I could not help but think of the ol' chess coach, the Legendary Georgia Ironman, when watching this video: http://chessforallages.blogspot.com/2011/10/snls-profiles-in-sports.html
I wrote to Mulfish, "That's 3 Seniors (Tim and his sidekick David Vest and Mr G.)who woulda played at another time. There's a huge difference between 14 & 17!
It actually makes me quite sad, Mike. I cannot recall exactly what the turnout was last year, or the previous years, but it seems that the numbers have dwindled. This is a bad thing for Senior chess! If players do not come, they will stop having tournaments, which is, I expect, what most pooh-bahs want. Rather than take the time to ascertain why the players are not coming, I'm afraid they will concentrate on where the money is-with the kids...
Organizers continue to do goofy things-like the 'drop-ins' at Harry's Tn Senior, for example. Mostly they just continue to do the same things that have proven to not work. Is that not a sign of insanity?!
This tournament does point out what I've written about in that, like Klaus said, "A Senior tournament should be an open tournament, because at our age anyone can beat anyone!" Better to have one 14 player tournament than one 5 & one 9 player tournaments. That has been proven conclusively at the House of Pain!"
I had considered making the trip down for the Senior in the Great state of Georgia, but decided against it. I sent this to Mulfish before the tournament: "I want you to know that I had given consideration to coming down to play next weekend. I considered the cost, which is considerable. 800 miles would be about a C-note in petrol. Then there's the hotel expense with the average room being about $100 these daze, so a cheap one would be $50, making it another C-note. (If I'd known about it earlier, I could've gotten an extended stay for a week for about $50 or so more, which woulda been better) Then there's the fact that I would hafta drive all day Friday, which wipes me out for the next day, and I can't drive back Sunday night, so that's another night in a hotel...Then there's EF & United Scholastic Chess Federation dues...Not to mention the fact that I've not played chess in a coupla years, nor have I prepared at all....Then there's the time control, a time control I've never used in my life! I do not understand why you people continue to use new-fangled TC's for us 'old-timers'...I would even prefer a 40/90 with a SD of 30, or even 15, plus the time added for only the second control. Most games are over by the end of the first TC anyway...And then there's the noon start time on Sat. WTF for? I mean, do you REALLY think out of towners are gonna drive in Sat morning and look forward to playing a game at 5:30, which will end at what, 10 or 11? HeyZeus, don't you folks read the BaconLOG?! What's wrong with ending the first day at 7, or even 8, so that a SENIOR can have a decent meal and actually get a night's sleep? We are OLD, and we need REST! There is hardly any time between rounds to stuff a biggy burger in one's gullet and cram it down before having to be back at the board! So much for digestion and a nap..."

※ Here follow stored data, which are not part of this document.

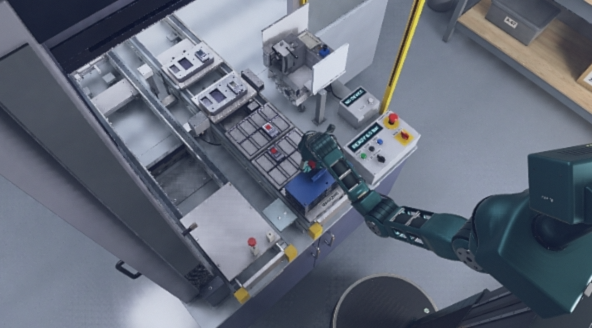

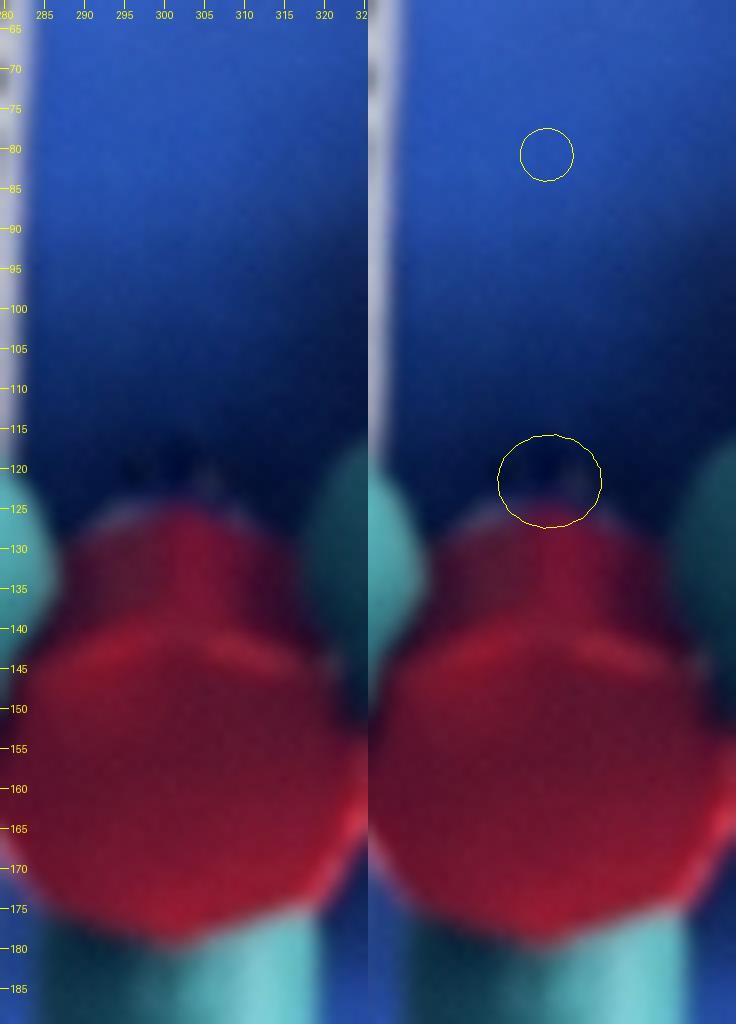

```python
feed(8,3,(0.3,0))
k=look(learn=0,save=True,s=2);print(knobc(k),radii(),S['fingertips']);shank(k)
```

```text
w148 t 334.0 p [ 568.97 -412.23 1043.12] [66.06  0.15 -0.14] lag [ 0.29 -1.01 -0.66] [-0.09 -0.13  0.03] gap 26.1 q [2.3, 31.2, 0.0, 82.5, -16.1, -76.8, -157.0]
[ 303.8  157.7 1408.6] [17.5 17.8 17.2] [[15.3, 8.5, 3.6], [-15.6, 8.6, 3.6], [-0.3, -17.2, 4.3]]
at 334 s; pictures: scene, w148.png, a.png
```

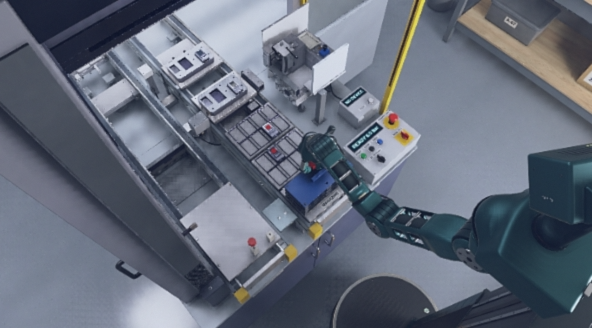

Let me say that having two sections points out a fact that with more sections there is a greater probability of having more players sitting out with a bye by being an odd man out. If this had been one 14 man section, there would have been a even number of players.
Mr Mulford was unable to play because of a serious family matter. I could not help but notice that Mark Couvillion, who won last year (or was it the year before?), did not play, which is strange since it was held at his cousin Joe's North Georgia Chess Center. There were many others I did not see on the crosstable. I cannot help but wonder why they did not play. Some interested person should make contact with every player who has played in the past to ascertain why they chose not to play this year. An effort should be make to contact those that could come, but chose to stay home. I am afraid what will happen to Senior tournaments is the same thing that Republicans are trying to do to government. They appoint lackies and toadies like 'Brownie' and his 'superior' Chertoff, who kept his job even though he proved how incompetent he was, and then say, "Government doesn't work!" The fact is that government works fine when competent people are placed in proper positions. Chess pooh-bahs will continue to foist poor tournaments on Seniors and when they do not come will say it is proof that Senior tournaments do not work.
I noticed that the 2012 US Senior is once again in Houston in July. I guess the 'drop-ins' (see http://baconlog.blogspot.com/2011/08/thoughts-on-us-senior.html) who played a few games one day, took some half-point byes, and played one real game on the last day put a large enough smile on the pooh-bahs faces that they decided to stick with a 'good thing'. I can't help but think of something written to me via email by a well respected Senior about playing in Houston during July: "Spending a week at the Houston airport in July does not appeal to me." Me neither!
Bacon,
You're going to have a field day with this one.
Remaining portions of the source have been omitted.